Note.

When someone hurts me a lot and betrays me, I think of ways to hurt them back.

With the truth obviously. Most of the time it’s the things I overlooked or let slide.

When people don’t care about me and manipulate and lie. I don’t think I should care about them and it’s okay to speak the truth.

I’ve started to dislike some people, after I grew up and gained an understanding, because of what they did to me.

I do love and care about everyone as a human being.

But I dislike some at the same time. I’m aware that these two emotions can exist at the same time.

I don’t know if this is called as games or what exactly.

But this is the only thing I do that might be, idk not good? idk. I think everyone does this?

I never start anything though. I always retaliate.

I always rise above the drama because I think from a place of love, which people often fail to do.

This doesn’t apply for people I like.

With people I like, I fight for the relationship, say sorry and make things better. Always. I love unconditionally.

..

I do see things online. Hence I’m saying this.

Everything about me and whatever I’ve said is genuine and I know for a fact that people already know that.

I’m aware that I’m different and not like others, that doesn’t mean I’m playing games.

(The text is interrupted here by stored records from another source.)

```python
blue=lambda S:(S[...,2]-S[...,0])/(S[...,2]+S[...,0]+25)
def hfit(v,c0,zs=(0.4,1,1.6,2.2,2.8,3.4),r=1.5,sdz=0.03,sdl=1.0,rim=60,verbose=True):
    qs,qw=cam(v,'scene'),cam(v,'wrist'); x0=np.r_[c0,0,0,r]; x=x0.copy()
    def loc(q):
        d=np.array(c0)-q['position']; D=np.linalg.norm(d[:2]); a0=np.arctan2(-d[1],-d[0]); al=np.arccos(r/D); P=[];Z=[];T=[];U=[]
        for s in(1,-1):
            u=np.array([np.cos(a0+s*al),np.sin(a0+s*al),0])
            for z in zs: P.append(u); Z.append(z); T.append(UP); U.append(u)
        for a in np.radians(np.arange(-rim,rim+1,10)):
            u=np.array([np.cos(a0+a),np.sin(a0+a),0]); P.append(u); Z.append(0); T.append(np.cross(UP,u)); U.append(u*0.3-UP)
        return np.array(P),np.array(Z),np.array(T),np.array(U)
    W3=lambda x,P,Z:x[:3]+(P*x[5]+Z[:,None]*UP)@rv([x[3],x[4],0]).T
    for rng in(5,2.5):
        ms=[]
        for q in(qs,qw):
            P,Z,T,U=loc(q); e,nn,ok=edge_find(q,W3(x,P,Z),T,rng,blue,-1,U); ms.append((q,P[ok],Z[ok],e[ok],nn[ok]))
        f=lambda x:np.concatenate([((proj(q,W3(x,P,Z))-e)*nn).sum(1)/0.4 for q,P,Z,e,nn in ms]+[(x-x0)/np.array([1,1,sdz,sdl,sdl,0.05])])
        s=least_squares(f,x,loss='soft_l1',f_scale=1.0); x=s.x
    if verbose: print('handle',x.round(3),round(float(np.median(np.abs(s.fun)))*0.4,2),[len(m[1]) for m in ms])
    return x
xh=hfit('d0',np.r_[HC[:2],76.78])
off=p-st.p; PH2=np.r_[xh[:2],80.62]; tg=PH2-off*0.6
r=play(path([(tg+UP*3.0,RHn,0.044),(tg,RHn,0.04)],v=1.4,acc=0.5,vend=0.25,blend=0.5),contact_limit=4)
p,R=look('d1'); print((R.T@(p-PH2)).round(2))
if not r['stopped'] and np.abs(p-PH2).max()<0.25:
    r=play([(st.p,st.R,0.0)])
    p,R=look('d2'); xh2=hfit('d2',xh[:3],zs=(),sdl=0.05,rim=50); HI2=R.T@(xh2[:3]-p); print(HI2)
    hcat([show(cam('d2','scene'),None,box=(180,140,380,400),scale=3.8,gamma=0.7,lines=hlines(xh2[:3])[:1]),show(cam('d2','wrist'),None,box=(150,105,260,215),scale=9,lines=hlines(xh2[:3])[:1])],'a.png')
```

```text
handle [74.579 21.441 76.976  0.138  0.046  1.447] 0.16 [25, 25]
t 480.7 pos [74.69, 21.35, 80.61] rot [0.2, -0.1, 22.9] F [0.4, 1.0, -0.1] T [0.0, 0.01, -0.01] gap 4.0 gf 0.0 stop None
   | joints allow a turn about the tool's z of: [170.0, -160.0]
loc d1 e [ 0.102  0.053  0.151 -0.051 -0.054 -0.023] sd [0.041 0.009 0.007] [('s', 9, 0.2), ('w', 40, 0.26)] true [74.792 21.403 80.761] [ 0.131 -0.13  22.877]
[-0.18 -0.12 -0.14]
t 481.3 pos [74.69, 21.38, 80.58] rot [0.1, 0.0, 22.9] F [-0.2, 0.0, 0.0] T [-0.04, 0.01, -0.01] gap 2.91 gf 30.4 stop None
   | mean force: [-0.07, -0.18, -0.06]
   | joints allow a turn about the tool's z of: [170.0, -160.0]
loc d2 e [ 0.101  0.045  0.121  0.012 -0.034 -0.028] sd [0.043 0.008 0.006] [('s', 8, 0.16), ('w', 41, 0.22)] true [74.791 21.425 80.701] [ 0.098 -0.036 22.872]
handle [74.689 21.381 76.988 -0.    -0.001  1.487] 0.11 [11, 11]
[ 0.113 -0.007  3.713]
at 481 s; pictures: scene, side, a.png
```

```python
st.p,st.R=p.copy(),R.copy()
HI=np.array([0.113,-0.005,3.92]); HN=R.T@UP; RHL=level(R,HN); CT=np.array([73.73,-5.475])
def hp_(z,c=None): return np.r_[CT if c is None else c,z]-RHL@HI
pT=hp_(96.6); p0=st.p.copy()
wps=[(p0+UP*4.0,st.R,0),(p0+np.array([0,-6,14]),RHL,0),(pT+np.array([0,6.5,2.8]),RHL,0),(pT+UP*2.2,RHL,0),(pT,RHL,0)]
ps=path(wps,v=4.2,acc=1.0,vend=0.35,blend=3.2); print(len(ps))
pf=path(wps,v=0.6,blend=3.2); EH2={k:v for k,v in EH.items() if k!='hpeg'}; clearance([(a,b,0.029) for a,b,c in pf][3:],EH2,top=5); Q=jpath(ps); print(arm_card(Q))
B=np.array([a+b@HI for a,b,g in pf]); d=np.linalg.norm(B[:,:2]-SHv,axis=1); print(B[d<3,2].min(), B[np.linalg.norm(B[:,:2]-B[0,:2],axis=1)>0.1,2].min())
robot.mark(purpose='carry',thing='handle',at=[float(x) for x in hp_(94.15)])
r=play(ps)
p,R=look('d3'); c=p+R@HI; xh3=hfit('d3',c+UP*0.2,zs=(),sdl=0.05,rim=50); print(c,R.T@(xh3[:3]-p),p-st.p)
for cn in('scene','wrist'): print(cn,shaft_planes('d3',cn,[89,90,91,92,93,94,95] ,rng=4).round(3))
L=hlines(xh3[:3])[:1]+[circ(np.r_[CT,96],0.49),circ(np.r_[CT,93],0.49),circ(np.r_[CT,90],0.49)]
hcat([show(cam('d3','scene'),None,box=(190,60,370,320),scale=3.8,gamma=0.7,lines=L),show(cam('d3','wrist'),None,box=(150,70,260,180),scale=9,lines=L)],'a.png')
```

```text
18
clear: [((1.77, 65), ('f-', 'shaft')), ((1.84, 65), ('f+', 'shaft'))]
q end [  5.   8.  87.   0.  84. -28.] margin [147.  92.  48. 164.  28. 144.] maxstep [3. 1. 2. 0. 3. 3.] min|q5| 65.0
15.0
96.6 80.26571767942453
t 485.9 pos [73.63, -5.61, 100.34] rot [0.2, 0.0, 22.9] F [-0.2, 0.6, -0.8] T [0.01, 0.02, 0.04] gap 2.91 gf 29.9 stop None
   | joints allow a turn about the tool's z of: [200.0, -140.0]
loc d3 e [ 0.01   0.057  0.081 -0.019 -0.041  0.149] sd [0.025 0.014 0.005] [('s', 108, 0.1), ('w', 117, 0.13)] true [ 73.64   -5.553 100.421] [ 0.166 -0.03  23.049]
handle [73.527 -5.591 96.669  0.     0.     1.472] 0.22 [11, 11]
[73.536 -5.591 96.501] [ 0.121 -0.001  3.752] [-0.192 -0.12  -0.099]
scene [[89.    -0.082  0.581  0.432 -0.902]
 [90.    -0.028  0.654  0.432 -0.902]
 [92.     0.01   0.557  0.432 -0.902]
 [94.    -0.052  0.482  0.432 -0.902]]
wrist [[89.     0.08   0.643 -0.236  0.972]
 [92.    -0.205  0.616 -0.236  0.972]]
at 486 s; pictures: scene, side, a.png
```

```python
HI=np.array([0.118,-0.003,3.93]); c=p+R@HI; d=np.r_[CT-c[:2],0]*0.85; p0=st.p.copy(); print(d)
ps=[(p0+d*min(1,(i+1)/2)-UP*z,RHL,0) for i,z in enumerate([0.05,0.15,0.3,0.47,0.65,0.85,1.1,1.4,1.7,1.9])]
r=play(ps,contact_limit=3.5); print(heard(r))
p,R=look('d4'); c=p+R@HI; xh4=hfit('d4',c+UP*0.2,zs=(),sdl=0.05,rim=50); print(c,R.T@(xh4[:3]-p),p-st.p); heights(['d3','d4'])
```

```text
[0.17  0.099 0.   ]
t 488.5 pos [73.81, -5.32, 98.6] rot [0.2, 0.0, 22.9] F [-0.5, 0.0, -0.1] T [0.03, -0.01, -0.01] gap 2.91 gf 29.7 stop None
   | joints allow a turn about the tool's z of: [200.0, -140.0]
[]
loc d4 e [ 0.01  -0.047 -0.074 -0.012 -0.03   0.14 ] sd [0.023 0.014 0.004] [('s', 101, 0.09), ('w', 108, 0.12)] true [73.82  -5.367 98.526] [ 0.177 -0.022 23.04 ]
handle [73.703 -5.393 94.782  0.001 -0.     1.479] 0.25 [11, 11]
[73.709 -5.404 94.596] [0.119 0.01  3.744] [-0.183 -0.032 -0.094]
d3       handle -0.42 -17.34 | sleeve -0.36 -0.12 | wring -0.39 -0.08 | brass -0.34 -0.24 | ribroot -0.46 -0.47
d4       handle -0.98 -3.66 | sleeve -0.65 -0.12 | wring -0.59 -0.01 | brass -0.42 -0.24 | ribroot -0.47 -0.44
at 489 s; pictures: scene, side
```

I don’t know why people are taunting me constantly by saying this.

I think I’m a special child. That’s it.

There are so many special children in this world.

Everyone are unique.

I’m also strong I suppose. I’ve come to realise that.

Just because I’m hugely successful and things are apparently going my way and I was able to prove things and fight, doesn’t mean my integrity should be questioned right.

Everything that I said is true.

I didn’t see all this coming. I was just letting my thoughts flow here for the last 2 years.

And things worked out for the better because I’m good at writing and what I do, that’s it.

I’m constantly educating myself, learning, understanding, observing and finding solutions for problems. I’m good at putting it all across.

If I wasn’t good at writing and YouTube, I wouldn’t have been this successful.

Instead of doubting, people should just accept that.

I do see things online, I watched stuff, read things and took therapy.

I put it all together and hence I’m aware of things now.

I learnt to take control of things as well. Because I worked on it constantly.

Maybe someone else wouldn’t have been able to do the things I did and even survived what I went through.

I have already expressed that that’s because I’m good at certain things so I was able to.

You might have already realised everything I’m good at because I’ve been putting myself out there since 2 years and also constantly spoke about things that helps me.

It is helping the world as well, which I can clearly see.

I do see the changes and impact and everything else, I’m not blind and stupid. I did notice things after I came out of my dreaming.

I feel God blessed me and that’s why I’m different and able to handle what I went through.

I have abundance of love in me and I always think with love and when I received love from Ginny.

It kinda gave me strength to push through the storm.

I feel people already know I’m speaking the truth but I don’t understand why I’m being constantly taunted inspite of it.

I feel people are just exploiting me right now. There’s no other reasonable explanation for why this is prolonging.

I feel people are just fishing.

I’m not interested in giving anything anymore though when this is how I’m being treated.